I was recently trying to think of an analogy to describe my anxiety in the best way. It is just like surfing. The water is life. When you are on top of the surf board and surfing the waves of life you feel great and you can't ever imagine falling off the surf board. It is like you have never fallen off the surf board and never will; you are on top of the wave having the best time. This is how I feel when I am fine.
When the anxiety starts to approach is when perhaps the board hasn't been waxed well and it's slippery. I keep falling off but the ankle strap pulls me back up and I keep jumping back on the board. For me this is when I need to be conscious that the anxiety is becoming uncontrollable again – there is still time to pull it back in, or wax the board so you can surf the waves of life again.
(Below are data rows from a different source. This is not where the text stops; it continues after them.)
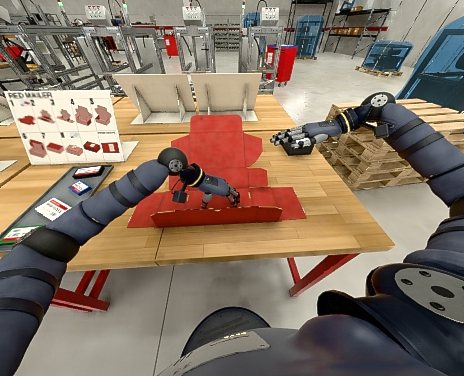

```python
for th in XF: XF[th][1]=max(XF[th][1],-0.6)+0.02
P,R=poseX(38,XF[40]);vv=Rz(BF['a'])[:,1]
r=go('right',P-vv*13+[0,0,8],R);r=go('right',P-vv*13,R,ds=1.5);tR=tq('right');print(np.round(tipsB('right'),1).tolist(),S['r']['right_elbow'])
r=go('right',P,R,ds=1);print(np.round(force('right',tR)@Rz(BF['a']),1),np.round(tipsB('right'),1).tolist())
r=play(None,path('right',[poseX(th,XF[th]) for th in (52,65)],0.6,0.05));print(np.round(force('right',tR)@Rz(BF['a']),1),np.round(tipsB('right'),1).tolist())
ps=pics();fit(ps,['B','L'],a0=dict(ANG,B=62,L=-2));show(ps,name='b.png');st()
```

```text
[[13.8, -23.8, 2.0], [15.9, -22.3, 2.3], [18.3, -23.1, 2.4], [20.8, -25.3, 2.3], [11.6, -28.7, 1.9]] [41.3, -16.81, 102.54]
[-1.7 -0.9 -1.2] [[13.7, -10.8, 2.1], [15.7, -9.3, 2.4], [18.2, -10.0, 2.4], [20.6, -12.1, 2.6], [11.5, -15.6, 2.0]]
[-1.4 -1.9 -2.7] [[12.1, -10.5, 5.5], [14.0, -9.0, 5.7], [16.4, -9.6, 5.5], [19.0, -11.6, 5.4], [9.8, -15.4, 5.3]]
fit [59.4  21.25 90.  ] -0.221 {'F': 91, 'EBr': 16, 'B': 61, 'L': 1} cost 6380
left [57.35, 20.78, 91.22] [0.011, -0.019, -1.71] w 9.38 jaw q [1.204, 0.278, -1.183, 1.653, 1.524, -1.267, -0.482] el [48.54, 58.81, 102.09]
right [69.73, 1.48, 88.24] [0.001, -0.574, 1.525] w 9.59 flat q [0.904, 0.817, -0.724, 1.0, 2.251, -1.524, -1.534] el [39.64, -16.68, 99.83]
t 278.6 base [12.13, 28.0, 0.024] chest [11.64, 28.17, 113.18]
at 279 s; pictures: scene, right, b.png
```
Then there are those times when I fall completely off the surfboard, and I am deep beneath the waves. The ankle strap has broken and it feels like there is no coming back. It feels like I will never be on the board surfing the waves again.
Little do I know, there is a jet ski with a rescuer on its way – I will surf again, maybe not today, but maybe tomorrow or the next day, but I will.
I find this analogy an accurate way to describe my anxiety and how desolate I can feel on a bad day. The bad days are not eternal – they come and go, even if they feel like they are here forever. So if you have taken a tumble from your board, just remember the jet ski is on its way and tomorrow (or the next day, or the next) you will be surfing like a pro once again.
A Moodscope member.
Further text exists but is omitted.